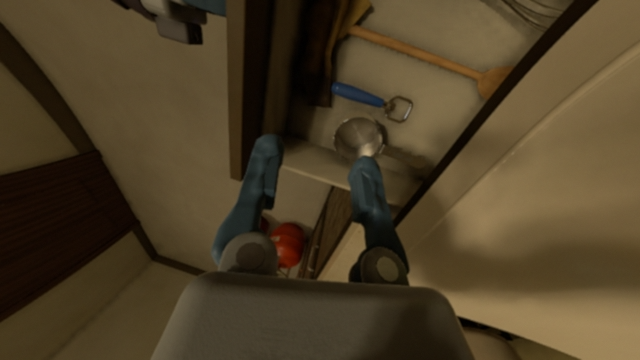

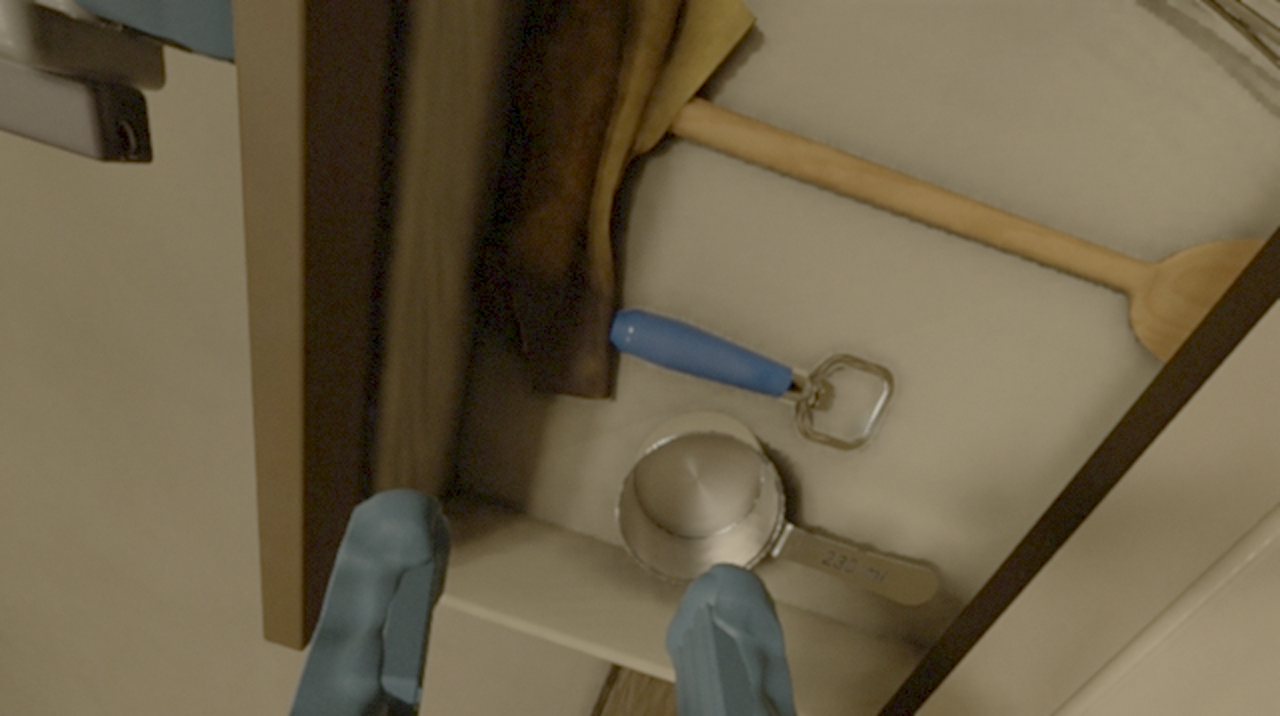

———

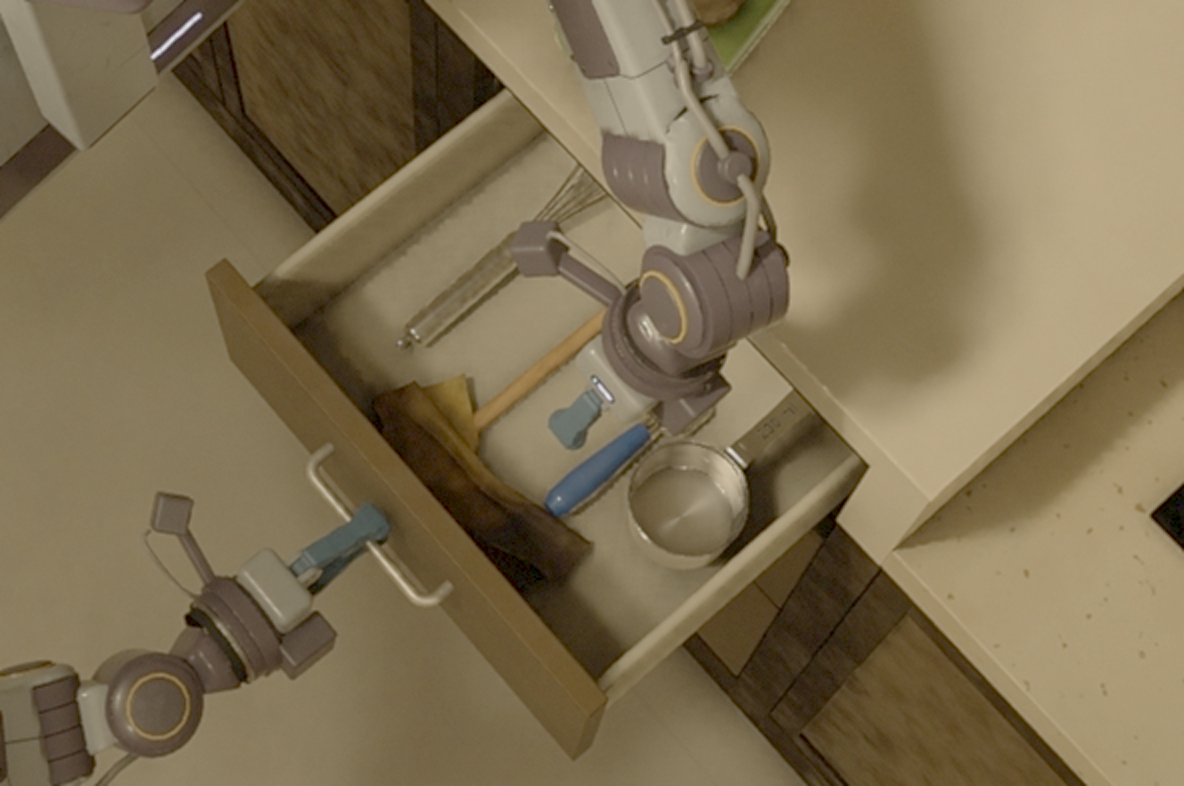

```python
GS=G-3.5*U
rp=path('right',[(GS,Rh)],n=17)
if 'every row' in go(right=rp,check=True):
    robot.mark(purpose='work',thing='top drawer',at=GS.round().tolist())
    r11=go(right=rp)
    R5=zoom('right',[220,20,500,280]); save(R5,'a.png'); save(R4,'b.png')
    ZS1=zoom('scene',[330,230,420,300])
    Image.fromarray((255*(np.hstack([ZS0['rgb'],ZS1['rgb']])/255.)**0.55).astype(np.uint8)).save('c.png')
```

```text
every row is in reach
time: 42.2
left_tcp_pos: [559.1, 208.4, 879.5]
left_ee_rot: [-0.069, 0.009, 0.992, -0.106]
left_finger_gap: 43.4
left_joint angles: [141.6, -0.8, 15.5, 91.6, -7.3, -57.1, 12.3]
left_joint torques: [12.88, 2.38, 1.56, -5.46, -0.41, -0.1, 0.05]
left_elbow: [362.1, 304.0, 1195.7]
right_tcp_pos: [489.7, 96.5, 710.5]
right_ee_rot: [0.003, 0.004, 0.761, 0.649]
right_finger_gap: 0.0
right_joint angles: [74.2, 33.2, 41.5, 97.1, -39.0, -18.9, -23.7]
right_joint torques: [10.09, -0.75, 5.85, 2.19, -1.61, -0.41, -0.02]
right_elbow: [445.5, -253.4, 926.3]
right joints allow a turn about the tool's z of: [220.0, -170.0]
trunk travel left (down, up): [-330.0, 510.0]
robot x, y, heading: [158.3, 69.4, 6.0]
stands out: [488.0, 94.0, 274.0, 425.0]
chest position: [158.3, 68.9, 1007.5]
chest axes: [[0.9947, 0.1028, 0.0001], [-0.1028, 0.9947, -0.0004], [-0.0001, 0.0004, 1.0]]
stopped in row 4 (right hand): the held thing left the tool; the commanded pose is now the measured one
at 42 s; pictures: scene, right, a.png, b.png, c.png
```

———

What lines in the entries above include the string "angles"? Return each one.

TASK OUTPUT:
left_joint angles: [141.6, -0.8, 15.5, 91.6, -7.3, -57.1, 12.3]
right_joint angles: [74.2, 33.2, 41.5, 97.1, -39.0, -18.9, -23.7]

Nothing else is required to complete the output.